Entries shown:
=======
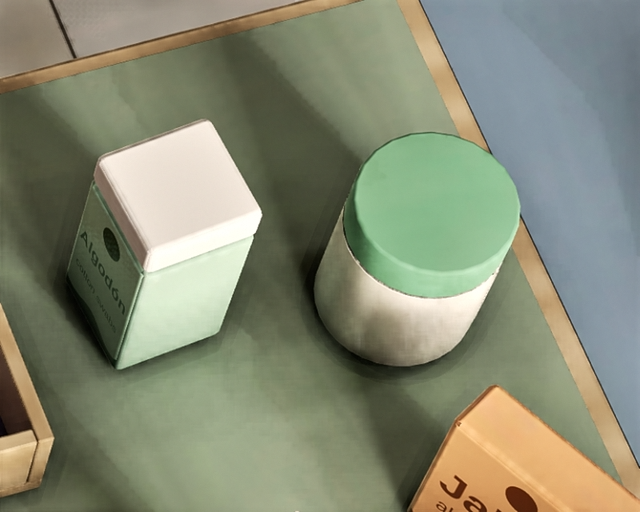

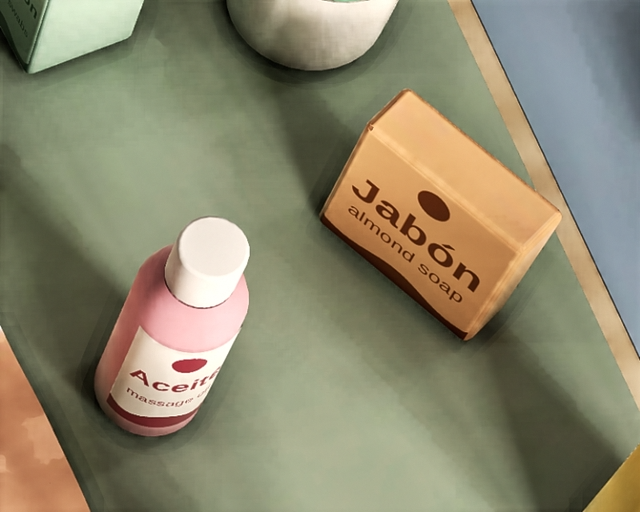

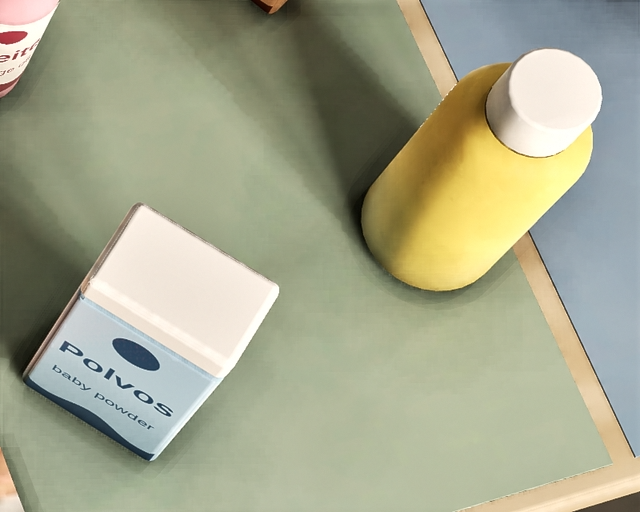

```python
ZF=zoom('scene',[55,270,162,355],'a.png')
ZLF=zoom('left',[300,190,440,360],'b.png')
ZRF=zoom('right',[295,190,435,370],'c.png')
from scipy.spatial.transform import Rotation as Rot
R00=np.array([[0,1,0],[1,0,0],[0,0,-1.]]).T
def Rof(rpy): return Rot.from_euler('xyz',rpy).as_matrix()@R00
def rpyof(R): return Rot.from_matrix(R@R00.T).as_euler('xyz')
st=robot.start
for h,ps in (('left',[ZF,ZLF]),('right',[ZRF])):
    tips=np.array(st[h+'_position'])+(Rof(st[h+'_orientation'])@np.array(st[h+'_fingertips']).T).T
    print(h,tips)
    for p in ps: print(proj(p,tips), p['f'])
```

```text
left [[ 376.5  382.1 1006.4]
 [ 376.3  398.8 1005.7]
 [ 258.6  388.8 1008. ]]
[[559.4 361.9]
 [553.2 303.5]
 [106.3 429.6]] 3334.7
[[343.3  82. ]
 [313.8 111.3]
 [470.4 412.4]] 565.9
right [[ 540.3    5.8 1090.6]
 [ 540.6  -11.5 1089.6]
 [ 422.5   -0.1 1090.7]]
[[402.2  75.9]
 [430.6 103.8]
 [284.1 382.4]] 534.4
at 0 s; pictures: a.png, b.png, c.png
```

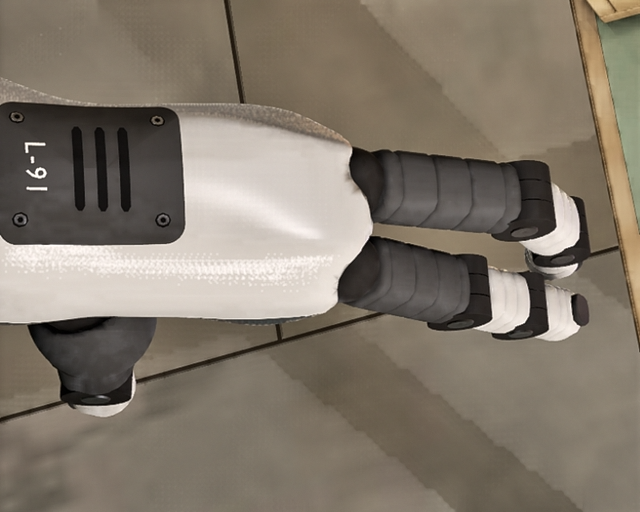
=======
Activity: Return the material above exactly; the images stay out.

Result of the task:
```python
ZF=zoom('scene',[55,270,162,355],'a.png')
ZLF=zoom('left',[300,190,440,360],'b.png')
ZRF=zoom('right',[295,190,435,370],'c.png')
from scipy.spatial.transform import Rotation as Rot
R00=np.array([[0,1,0],[1,0,0],[0,0,-1.]]).T
def Rof(rpy): return Rot.from_euler('xyz',rpy).as_matrix()@R00
def rpyof(R): return Rot.from_matrix(R@R00.T).as_euler('xyz')
st=robot.start
for h,ps in (('left',[ZF,ZLF]),('right',[ZRF])):
    tips=np.array(st[h+'_position'])+(Rof(st[h+'_orientation'])@np.array(st[h+'_fingertips']).T).T
    print(h,tips)
    for p in ps: print(proj(p,tips), p['f'])
```

```text
left [[ 376.5  382.1 1006.4]
 [ 376.3  398.8 1005.7]
 [ 258.6  388.8 1008. ]]
[[559.4 361.9]
 [553.2 303.5]
 [106.3 429.6]] 3334.7
[[343.3  82. ]
 [313.8 111.3]
 [470.4 412.4]] 565.9
right [[ 540.3    5.8 1090.6]
 [ 540.6  -11.5 1089.6]
 [ 422.5   -0.1 1090.7]]
[[402.2  75.9]
 [430.6 103.8]
 [284.1 382.4]] 534.4
at 0 s; pictures: a.png, b.png, c.png
```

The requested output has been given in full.